The company anticipates all boat ramps will be out of the water during October. The water level is expected to fall to approximately 2,015 feet by the end of the month. To maintain flat flows during fall chinook spawning, Oct. 10 through Dec. 5, space must be made in Brownlee Reservoir prior. As the spawning period begins, the reservoir will begin to refill.

 

For updated Snake River flow and Brownlee elevation and boat ramp information, please visit http://www.idahopower.com/OurEnvironment/WaterInformation/default.cfm

 

The company anticipates the minimum flow set during the spawning period can be maintained until fry emergence (when the young fish leave the redds, or nests) in the spring without emptying Brownlee Reservoir.

 

The number of fall chinook salmon redds counted each year from Hells Canyon Dam, which blocks fish passage, down to Asotin, Wash., has been rapidly rising, particularly over the past decade.

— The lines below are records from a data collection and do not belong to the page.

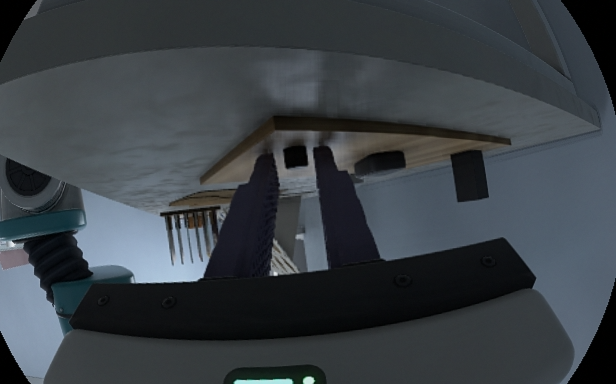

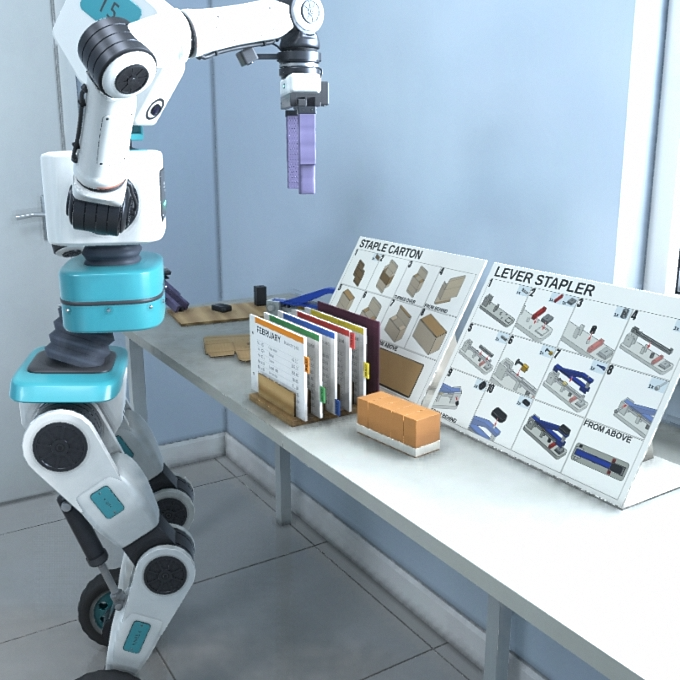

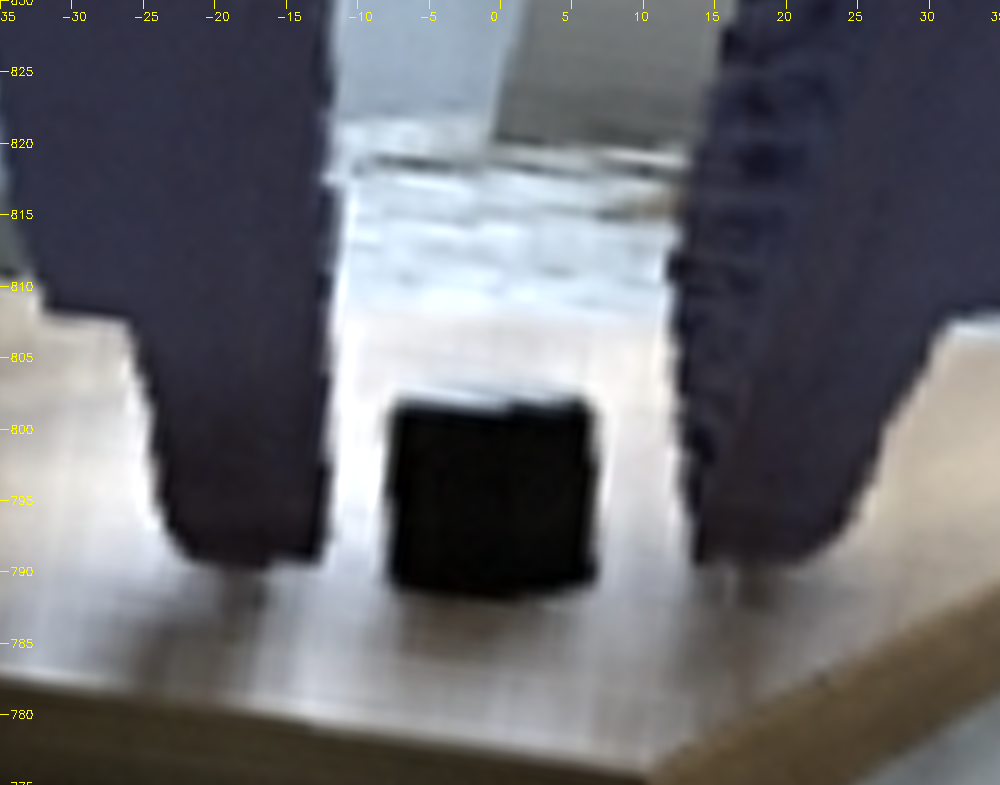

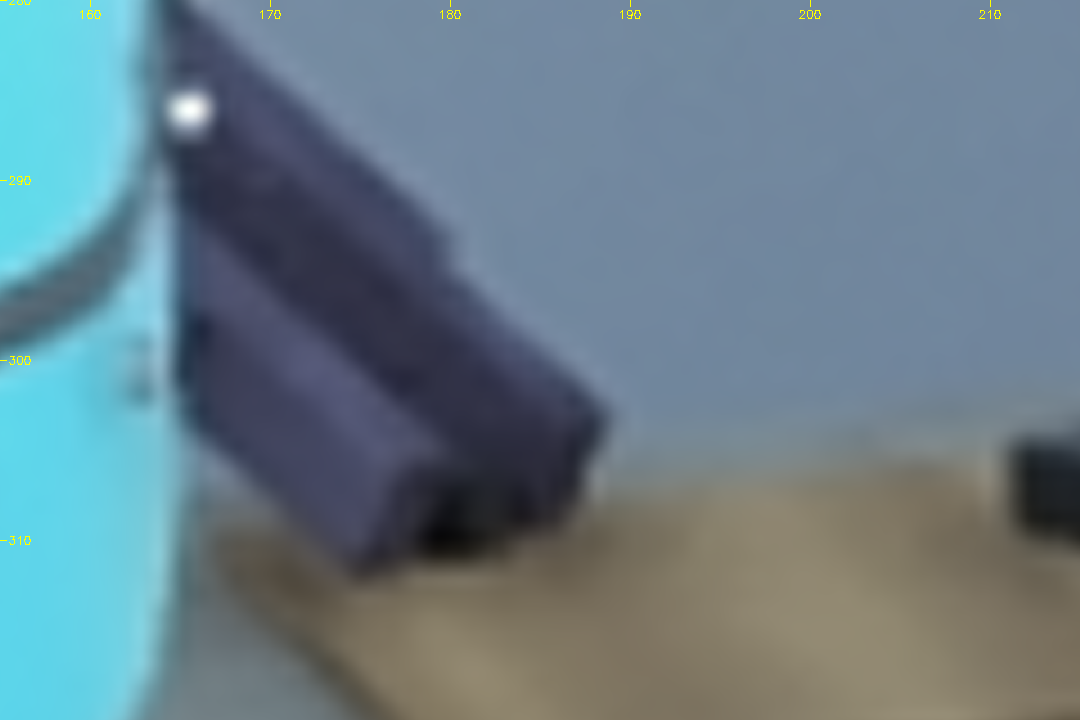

The count was 346 in 2000. The Snake River redd count last year totaled 2,944, which was the most since counts began in 1988.

 

The 2010 fall chinook return, as measured at Lower Granite Dam, streaming into the Snake and tributaries such as the Clearwater was 41,815, which more than doubled the previous high count of 16,624 in 2008. Lower Granite is located on the lower Snake River in eastern Washington downstream of Hells Canyon.

 

Many of the spawners are of natural origin. Some are fish acclimated by the Nez Perce Tribe at Pittsburg Landing, Captain Johns Landing and Big Canyon before their release. Still others are fin-clipped hatchery fish released below Hells Canyon Dam by Idaho Power.

 

This year’s return looks strong. A total of 8,510 adult fall chinook had been counted at Lower Granite through Wednesday. The run appears to be at its peak with a high count of 1,063 on Monday, followed by 656 Tuesday and 830 Wednesday.